Unique Helpfulness of Medical Talk Therapists

Benefits of Medical Talk Therapists / Benefits of Medical PsychotherapyThe unique benefit of medical talk therapists in anxiety and other mental health disorders.

1. In addition to a deep understanding of life issues, a psychiatrist who practices medical talk therapy brings an intimate understanding of disordered mind-body interactions which are can be a major component of “nervous” suffering. Steeped in anatomical understanding that comes from the study of anatomy, the trained eye of the medical psychotherapy practitioner can often view locations and monitor the progression of “nervous” muscle bracing and guarding in anxiety disorders. This enables psychiatrists to teach a patient how to gain control of physical tension in the body. The medically-trained psychiatrist can often read the “nervous” tension, seeing non-verbal cues that are usually out of the conscious awareness of the sufferer.
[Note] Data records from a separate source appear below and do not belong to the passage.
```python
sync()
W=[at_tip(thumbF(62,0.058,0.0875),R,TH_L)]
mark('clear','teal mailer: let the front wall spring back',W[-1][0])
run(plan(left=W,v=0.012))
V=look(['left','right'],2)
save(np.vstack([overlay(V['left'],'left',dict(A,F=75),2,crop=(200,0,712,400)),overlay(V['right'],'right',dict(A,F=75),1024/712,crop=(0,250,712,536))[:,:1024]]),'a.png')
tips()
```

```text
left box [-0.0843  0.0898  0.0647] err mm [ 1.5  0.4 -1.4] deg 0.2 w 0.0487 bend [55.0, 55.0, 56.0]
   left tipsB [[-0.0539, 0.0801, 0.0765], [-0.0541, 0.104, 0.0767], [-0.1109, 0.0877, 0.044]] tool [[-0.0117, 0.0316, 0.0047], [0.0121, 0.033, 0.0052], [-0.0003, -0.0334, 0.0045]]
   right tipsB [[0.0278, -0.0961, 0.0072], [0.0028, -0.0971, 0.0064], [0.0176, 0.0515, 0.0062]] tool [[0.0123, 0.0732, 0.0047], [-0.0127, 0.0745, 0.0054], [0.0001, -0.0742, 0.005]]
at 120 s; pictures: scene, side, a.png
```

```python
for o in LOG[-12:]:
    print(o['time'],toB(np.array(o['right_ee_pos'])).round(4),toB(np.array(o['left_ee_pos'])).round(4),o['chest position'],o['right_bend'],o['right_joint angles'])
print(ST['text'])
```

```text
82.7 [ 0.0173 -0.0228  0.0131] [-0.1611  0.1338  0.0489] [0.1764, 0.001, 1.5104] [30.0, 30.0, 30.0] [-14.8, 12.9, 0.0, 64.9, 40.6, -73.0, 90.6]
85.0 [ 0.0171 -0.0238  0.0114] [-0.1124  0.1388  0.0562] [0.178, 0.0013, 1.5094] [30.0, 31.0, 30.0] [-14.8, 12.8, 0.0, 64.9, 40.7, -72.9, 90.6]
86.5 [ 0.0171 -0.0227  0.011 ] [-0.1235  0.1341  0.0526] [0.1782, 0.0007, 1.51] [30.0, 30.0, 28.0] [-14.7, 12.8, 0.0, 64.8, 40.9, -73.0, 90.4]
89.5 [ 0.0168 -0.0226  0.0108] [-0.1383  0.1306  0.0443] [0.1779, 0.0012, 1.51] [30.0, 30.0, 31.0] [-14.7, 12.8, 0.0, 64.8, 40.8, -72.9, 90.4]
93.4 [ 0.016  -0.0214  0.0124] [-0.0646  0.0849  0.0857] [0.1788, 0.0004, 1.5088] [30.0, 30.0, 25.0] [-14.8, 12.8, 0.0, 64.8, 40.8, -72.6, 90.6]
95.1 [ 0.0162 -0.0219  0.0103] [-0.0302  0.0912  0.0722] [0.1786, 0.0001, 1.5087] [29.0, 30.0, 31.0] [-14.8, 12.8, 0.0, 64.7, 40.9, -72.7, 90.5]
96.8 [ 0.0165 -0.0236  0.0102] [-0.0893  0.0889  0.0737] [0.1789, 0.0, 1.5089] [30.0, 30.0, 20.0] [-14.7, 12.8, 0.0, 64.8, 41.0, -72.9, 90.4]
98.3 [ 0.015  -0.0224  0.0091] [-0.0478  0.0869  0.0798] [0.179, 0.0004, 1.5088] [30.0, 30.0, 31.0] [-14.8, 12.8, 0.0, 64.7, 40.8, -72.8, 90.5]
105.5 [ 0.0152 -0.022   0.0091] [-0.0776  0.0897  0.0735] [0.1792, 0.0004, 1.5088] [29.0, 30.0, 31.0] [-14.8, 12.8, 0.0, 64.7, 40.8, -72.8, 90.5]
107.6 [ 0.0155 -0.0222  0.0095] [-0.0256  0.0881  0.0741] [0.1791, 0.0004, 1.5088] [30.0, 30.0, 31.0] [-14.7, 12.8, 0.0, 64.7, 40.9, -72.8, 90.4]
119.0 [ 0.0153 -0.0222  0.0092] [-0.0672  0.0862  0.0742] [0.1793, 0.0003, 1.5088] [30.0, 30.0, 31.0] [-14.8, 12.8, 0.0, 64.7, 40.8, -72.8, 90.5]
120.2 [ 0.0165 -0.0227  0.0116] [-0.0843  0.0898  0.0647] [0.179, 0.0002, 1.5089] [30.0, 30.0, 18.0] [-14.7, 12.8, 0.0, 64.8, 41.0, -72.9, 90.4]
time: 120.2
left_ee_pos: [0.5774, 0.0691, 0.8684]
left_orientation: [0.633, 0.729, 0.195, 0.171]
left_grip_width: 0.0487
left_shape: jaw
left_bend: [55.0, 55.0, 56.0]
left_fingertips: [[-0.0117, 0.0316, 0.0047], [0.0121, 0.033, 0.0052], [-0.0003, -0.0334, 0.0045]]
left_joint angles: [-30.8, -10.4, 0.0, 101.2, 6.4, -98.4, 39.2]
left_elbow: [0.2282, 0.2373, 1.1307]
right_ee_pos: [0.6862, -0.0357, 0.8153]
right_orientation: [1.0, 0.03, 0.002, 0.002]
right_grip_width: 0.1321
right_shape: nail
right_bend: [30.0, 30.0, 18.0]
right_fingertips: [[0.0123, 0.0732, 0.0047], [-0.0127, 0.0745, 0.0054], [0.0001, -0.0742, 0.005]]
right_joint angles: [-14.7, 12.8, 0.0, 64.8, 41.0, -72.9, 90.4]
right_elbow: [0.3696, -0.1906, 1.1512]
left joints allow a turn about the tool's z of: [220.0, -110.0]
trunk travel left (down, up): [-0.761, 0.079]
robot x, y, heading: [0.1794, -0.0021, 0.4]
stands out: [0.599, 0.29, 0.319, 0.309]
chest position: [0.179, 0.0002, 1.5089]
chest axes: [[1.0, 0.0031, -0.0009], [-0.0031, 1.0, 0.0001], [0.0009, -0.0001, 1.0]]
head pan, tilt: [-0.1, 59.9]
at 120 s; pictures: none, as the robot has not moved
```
The psychiatrist is able to educate the patient about their somatic or body anxiety feelings and relieve a lot of the frightening mystery and helplessness that often goes along with it. This can free the sufferer from over reliance on self-medication, on illegal drugs and even on prescribed drugs that can become habit-forming.

The ability to closely read the fluctuations of physical tension is a skill that enables the medical talk therapist to see the signs of a therapeutic dialogue heading into a wrong or upsetting or even damaging direction and to be able to reestablish calmness and collaboration in treatment.

The medical therapist who does talk therapy is positioned to initiate the most appropriate medication when it is essential for panic anxiety, and for destabilizing insomnia and toxic emotional self-attack. The medical talk therapist is able to strengthen the chemical effectiveness of the medication by explaining its core effects and explain what the patient can do with their own behavior, thoughts, and attitudes (cognitions) to gain the full potential benefit of the medication.

When the patient works closely with the prescribing medical talk therapist and is in a partnership of equality and full cooperation, the patient is spared the risk of panicking over unexpected physical feelings or alarming self-diagnoses and misinterpretations about medication effects. The patient must be made to feel that they have access when they need it to the prescriber, who knows both the medication and the person who is taking it very well.

Through his knowledge of heredity and of how some mental problems are passed down in families, the medical talk therapist can make the wisest medication choices.

Knowledge of how to restore disordered sleep cycles gives the medical psychotherapist skill in helping people out of the painful pit of depression. Being stuck in a disordered wake-sleep time cycle can drive chronic fatigue, behavioral avoidance, shame and demoralization. The medical psychotherapist can offer medication when appropriate, along with cognitive and behavioral tools that help regain restorative sleep which can be key in the battle against depression.

Finally, in chronic pain states in which a person fears moving a sore body, the medical talk therapist who understands the how mind and body can upset each other through immobility, soreness, apprehension, and misguided fear of damage is in a good position to help restore the practice of gentle movement that can often break the cycle of chronic pain and medication overuse.

Combining medication and focused cognitive-behavioral talk therapy can be by far the most effective for social anxiety, apprehensive living and obsessive problems.